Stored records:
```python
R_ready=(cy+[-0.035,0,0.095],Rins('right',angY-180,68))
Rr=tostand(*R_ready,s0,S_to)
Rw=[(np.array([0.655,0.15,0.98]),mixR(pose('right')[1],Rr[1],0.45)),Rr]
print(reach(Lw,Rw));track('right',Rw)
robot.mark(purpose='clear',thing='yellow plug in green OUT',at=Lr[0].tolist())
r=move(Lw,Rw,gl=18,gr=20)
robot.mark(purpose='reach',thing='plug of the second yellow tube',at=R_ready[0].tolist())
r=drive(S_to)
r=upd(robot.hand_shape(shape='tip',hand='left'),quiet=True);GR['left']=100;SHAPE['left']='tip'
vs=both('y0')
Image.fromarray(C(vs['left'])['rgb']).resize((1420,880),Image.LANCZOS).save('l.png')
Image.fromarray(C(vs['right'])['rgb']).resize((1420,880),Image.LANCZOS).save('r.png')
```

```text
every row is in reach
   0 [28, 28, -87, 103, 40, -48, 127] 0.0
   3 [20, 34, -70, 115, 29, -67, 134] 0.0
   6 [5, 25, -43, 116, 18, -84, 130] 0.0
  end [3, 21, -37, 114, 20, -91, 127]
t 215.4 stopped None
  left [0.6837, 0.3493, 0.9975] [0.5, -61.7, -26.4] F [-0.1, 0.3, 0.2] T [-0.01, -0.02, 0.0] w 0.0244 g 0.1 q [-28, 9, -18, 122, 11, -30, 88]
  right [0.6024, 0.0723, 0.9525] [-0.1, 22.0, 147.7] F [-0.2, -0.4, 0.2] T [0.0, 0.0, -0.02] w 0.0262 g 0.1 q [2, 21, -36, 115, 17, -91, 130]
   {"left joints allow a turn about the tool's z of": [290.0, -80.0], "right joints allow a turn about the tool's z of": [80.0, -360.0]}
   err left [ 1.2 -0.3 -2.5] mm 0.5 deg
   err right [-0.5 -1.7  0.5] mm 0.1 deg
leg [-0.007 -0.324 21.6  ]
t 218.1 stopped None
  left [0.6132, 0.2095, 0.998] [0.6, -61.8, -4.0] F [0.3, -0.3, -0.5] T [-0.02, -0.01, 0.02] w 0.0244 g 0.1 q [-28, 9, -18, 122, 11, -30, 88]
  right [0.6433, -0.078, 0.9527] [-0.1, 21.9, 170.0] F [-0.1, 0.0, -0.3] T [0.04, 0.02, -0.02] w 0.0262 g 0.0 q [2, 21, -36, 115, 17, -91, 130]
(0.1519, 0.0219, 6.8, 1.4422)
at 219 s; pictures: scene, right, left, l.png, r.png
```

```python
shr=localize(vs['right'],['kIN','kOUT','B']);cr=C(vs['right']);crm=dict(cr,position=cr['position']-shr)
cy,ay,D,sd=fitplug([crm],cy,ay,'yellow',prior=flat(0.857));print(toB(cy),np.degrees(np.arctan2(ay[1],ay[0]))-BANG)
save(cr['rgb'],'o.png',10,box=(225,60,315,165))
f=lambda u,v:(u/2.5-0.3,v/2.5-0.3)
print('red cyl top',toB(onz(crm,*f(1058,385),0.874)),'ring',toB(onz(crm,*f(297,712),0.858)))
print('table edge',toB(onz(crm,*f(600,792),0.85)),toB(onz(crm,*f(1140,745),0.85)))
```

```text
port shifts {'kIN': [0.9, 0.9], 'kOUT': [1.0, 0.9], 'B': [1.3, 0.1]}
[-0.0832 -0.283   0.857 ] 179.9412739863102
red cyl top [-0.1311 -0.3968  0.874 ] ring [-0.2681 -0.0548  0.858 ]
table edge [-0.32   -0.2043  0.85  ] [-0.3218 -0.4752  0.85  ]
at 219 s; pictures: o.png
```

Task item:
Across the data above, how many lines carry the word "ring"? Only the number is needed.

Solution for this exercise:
2